To All the Romcoms I’ve Watched, and Read, Before.

Michelle Udoh
Vital World Online
Published in
3 min readFeb 14, 2021

As the eldest daughter of a Nigerian household, it became abundantly clear that the only romance I could experience during my school years was the sexual tension between me and getting straight A’s. So I obediently buried my head in my textbooks, nervously scuttling away from the many secondary school crushes I had. Still, my imagination made sure that I did not miss out completely. Inspired by the YA fiction books I used to smuggle into my Maths class, I conjured up a world where cheesy romance tropes were the lingua franca.

The love I received in my world shone ardently, in hues of blazing orange and sweltering amber. I bathed in its warm embrace on bus journeys when I daydreamed about the love of my life taking the vacant seat next to me and striking up a conversation with his future wife (me. I was his future wife). Goodness, not a comma in sight and how apt. I want to convey that I did not pause to breathe, in this world. I just basked and basked. My skin soaked up love’s radiance during 5-hour church services, as I imagined my science class crush professing his undying love for me; confessions sandwiched between congregational cries of “amen” and “hallelujah”. My fantasies grew with each book I read. I continued to build a universe where I became the embodiment of love itself.

Do you see it? Unlike the playground (which turned into the sixth-form canteen in later years), I didn’t feel rejected or undesirable in my world. Re-imaging myself as the beloved protagonist in the books I adored provided a means to temporarily escape my cloak of invisibility at school and my overwhelming responsibility at home. Between those two places, my love story began and ended with(in) me. So while everyone around me was experiencing their first kisses, first romances and first heartbreaks, I was busy bumping into guys, dropping my books and locking eyes as we both went down to pick them up. All in my head, of course.

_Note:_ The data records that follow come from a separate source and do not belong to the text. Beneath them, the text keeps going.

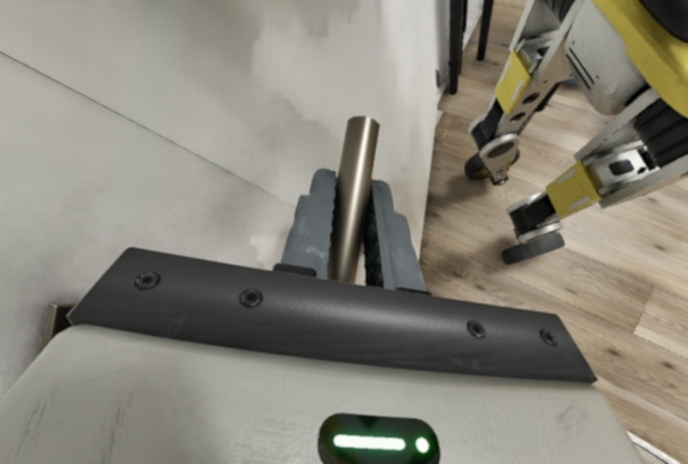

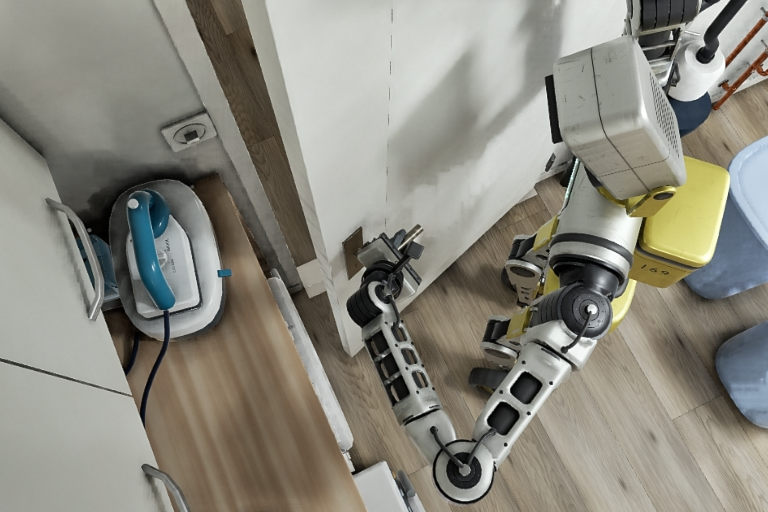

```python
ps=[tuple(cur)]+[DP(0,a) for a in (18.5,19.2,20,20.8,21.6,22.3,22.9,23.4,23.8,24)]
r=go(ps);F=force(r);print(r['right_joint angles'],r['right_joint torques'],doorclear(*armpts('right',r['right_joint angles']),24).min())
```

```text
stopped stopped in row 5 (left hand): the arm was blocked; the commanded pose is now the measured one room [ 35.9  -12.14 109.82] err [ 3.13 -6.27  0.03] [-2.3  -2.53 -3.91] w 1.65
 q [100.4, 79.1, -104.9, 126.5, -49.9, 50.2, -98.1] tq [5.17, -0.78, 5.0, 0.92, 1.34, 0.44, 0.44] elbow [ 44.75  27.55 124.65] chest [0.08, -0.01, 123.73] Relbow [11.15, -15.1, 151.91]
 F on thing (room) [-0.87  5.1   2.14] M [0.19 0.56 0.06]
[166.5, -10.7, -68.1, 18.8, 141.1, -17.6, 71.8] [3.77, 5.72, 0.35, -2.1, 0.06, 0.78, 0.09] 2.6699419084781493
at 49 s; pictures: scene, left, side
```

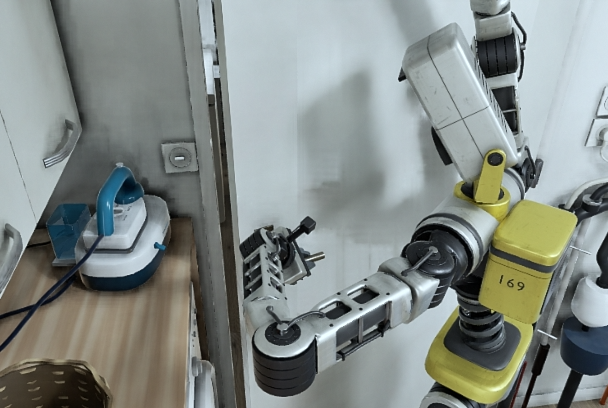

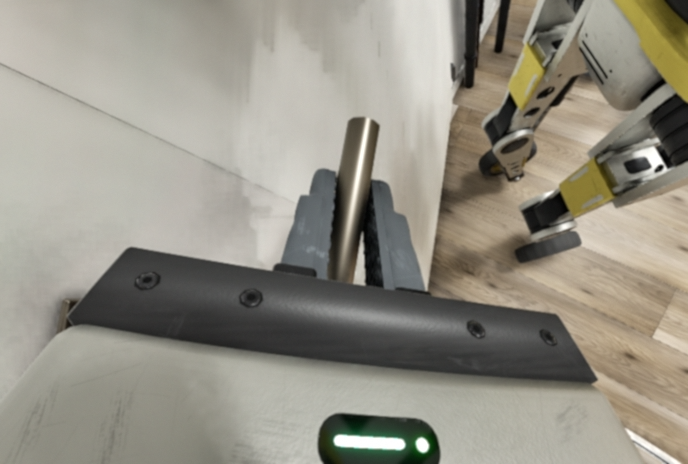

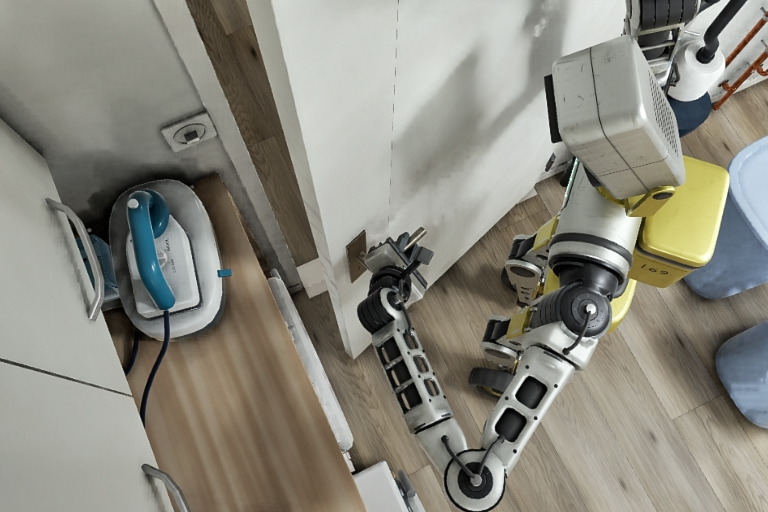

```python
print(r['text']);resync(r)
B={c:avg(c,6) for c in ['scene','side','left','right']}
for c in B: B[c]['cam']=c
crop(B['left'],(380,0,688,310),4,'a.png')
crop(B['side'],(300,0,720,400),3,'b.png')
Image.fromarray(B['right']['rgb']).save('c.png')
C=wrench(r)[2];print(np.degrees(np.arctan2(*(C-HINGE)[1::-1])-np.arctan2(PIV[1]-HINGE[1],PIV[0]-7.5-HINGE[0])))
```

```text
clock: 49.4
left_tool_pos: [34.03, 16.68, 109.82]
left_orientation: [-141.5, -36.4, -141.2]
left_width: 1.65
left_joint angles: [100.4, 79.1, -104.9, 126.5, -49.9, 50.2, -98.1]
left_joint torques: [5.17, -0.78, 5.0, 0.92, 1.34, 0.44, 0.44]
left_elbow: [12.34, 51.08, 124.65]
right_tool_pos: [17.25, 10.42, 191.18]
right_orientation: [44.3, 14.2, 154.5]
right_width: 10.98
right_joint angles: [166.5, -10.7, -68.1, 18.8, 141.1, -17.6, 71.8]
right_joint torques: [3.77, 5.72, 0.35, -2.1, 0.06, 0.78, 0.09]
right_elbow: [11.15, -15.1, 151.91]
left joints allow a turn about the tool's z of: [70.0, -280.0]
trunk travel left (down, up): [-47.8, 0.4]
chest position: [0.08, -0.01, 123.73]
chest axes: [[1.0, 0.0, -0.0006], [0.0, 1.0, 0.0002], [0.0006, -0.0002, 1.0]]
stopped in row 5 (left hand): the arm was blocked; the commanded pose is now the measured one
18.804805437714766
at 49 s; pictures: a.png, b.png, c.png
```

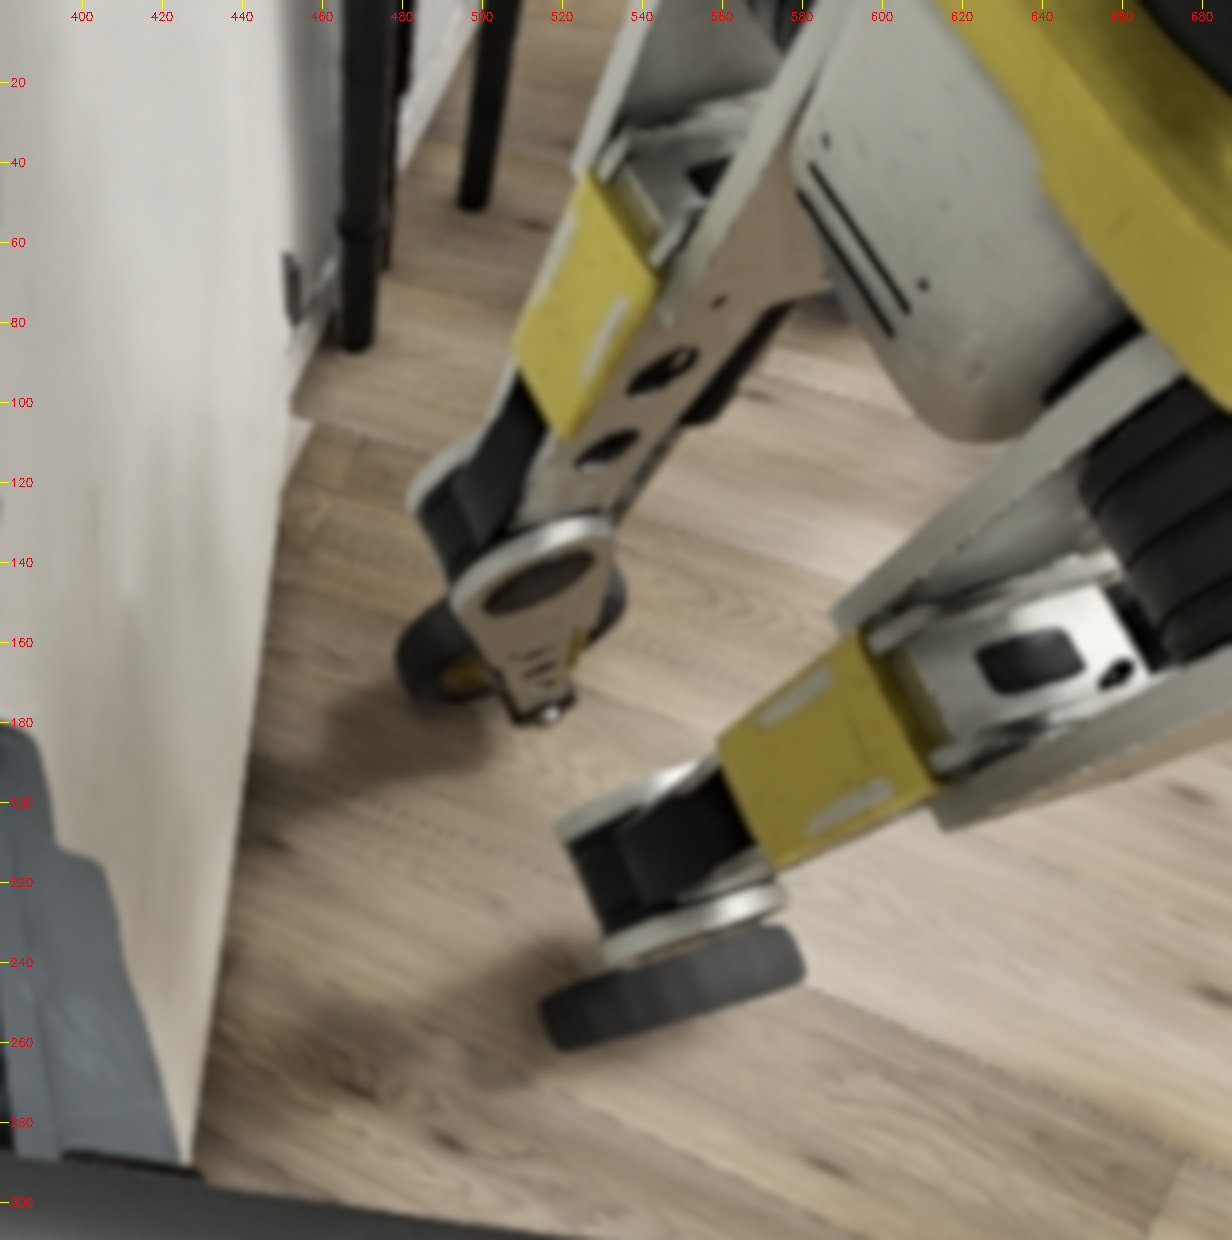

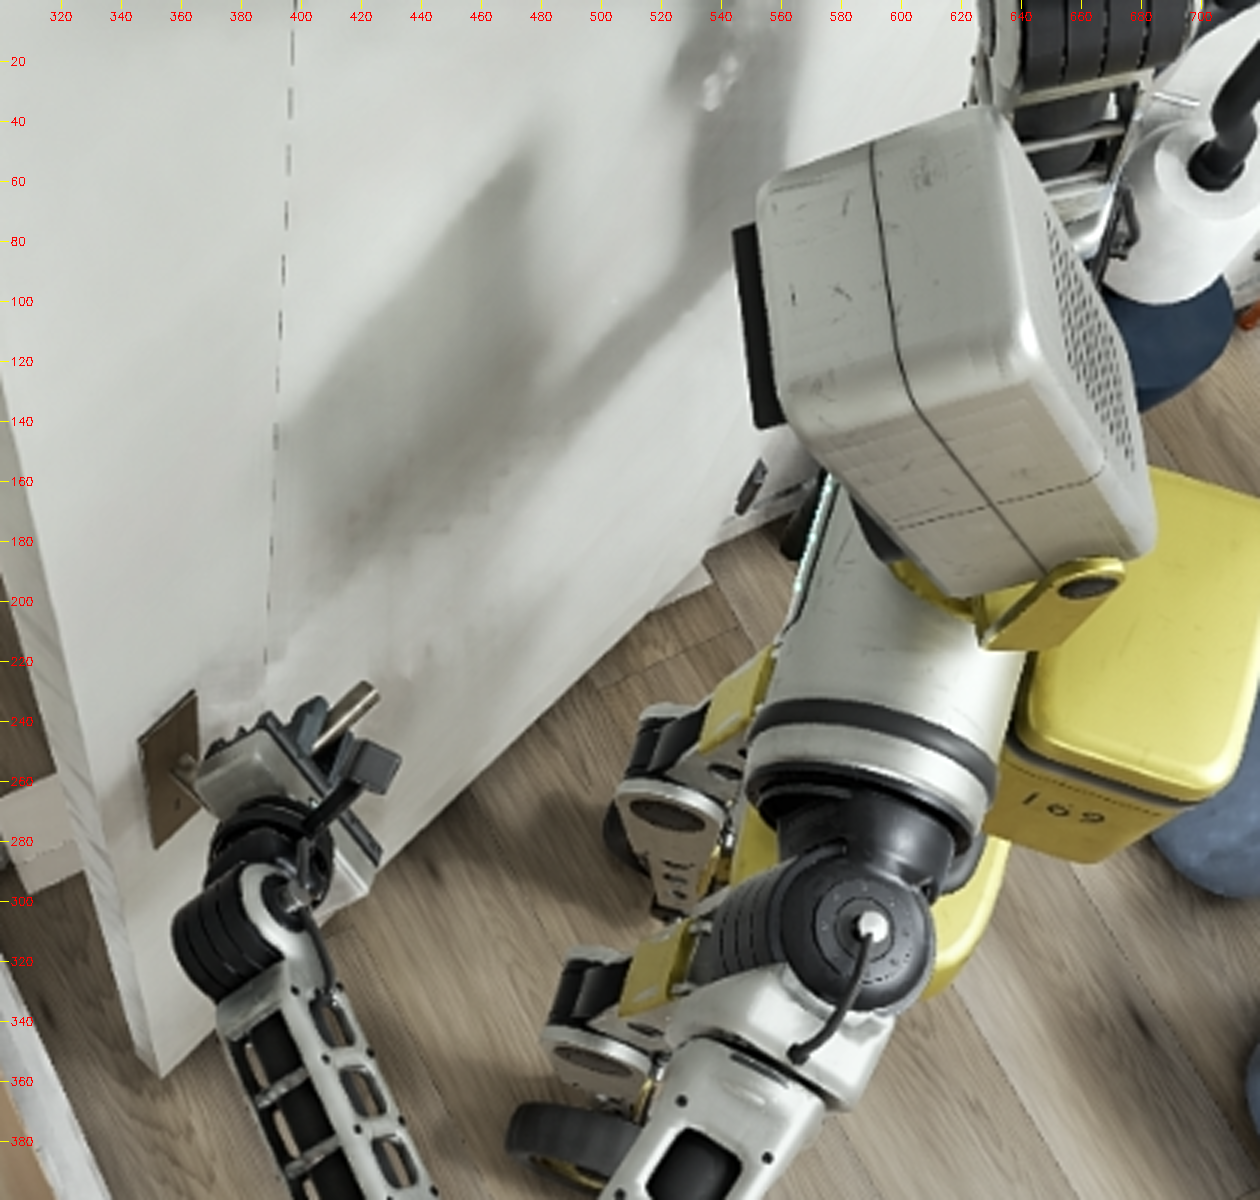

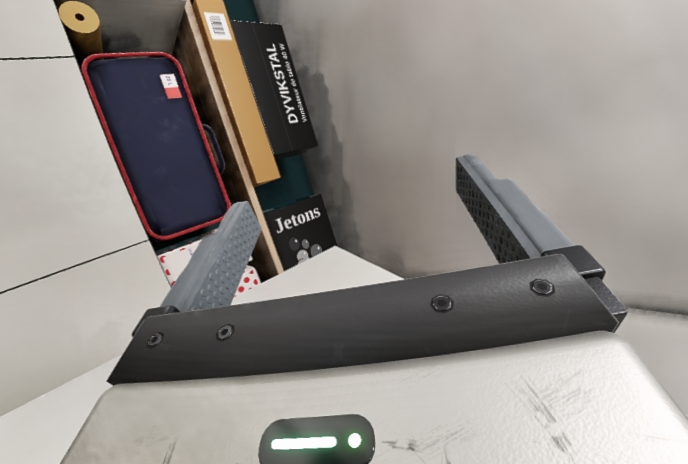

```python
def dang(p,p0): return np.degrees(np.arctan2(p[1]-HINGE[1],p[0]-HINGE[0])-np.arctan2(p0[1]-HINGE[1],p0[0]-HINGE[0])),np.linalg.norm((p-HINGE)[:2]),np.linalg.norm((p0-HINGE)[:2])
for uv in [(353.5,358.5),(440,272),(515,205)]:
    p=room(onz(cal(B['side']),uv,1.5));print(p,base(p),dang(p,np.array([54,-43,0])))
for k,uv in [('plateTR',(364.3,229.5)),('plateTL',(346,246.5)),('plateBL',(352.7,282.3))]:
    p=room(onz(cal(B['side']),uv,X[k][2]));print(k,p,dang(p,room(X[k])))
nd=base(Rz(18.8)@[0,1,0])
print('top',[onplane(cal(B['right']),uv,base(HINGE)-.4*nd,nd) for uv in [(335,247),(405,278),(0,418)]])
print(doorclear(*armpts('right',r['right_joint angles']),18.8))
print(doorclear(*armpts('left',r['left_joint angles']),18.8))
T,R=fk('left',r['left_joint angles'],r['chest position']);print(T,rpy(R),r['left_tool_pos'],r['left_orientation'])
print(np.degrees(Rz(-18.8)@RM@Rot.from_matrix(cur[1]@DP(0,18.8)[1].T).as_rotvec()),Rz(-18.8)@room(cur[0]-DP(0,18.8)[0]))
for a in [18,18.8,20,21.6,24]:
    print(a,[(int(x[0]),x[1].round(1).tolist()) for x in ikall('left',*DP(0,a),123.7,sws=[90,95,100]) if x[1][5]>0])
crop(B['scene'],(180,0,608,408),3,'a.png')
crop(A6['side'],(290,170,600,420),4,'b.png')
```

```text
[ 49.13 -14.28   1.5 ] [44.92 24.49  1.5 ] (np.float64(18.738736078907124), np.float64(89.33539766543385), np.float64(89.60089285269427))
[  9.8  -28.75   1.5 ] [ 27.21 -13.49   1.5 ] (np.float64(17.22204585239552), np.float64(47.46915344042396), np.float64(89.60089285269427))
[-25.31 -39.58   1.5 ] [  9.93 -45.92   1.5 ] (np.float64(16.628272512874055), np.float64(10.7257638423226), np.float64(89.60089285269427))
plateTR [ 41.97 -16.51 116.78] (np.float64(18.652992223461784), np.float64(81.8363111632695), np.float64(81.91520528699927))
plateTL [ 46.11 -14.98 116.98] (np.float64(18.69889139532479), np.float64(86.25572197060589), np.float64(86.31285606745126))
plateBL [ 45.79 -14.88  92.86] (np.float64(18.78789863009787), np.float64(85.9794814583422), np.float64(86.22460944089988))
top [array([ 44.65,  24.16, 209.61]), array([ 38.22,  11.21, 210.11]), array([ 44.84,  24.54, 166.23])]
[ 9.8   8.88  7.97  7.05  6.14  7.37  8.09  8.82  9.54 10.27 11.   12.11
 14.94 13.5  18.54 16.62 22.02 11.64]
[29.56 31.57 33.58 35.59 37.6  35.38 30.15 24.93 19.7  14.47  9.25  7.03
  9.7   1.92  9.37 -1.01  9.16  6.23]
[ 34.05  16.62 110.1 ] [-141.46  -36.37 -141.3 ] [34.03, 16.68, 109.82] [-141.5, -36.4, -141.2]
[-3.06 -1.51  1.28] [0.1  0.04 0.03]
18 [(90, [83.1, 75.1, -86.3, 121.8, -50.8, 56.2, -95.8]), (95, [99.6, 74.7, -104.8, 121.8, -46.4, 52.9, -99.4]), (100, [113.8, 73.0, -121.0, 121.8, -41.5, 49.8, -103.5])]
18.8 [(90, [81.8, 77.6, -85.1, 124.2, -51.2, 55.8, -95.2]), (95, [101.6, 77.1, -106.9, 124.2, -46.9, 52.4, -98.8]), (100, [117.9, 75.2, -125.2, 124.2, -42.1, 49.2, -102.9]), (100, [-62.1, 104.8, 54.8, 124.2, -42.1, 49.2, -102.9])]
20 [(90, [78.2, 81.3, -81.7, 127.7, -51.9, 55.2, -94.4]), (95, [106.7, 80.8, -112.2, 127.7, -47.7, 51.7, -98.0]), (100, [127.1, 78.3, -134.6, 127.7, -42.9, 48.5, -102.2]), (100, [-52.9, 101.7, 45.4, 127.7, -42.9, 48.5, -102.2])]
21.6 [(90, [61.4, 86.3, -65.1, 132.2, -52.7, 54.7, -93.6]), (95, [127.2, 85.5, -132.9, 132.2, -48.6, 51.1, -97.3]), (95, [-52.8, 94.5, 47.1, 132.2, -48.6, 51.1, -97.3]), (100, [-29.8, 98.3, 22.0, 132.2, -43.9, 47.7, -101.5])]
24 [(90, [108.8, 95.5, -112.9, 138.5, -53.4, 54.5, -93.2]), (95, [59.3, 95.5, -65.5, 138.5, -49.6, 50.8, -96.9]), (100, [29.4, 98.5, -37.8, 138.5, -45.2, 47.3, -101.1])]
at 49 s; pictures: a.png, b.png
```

Looking back, I realise that I loved romcoms because they allowed me to become familiar with unfamiliar notions of love. At 16, I saw my painfully introverted self in Issa Rae’s Awkward Black Girl; I watched as she navigated romantic situations with relatable and endearing unease. At 18, when I began to come to terms with the trauma that permeated my upbringing, I found comfort in the beautiful intergenerational intimacy that Jane the Virgin depicted. And at 21, when I (finally) experienced the romantic turmoil and distress that shattered the hearts of my favourite protagonists, I cried. I cried until I found the strength to pick myself up and keep going, just like my heroines.

I think a lot of people appreciate romcoms because they teach us that whatever happens, love is inevitable. It’s there, even when your sister accidentally sends letters to your childhood crushes, or when you wake up the next day as the princess of Genovia. It’s there in the friendships you make, in the prayers you whisper at night, in the discovery and growth of self. Love is everything, and everything is love.

So as I spend this year’s Valentine’s Day single, in the middle of a global pandemic, and with a Netflix marathon awaiting me, I fill up my glass with Echo Falls, and I raise it. To all the romcoms I have watched, and read, before.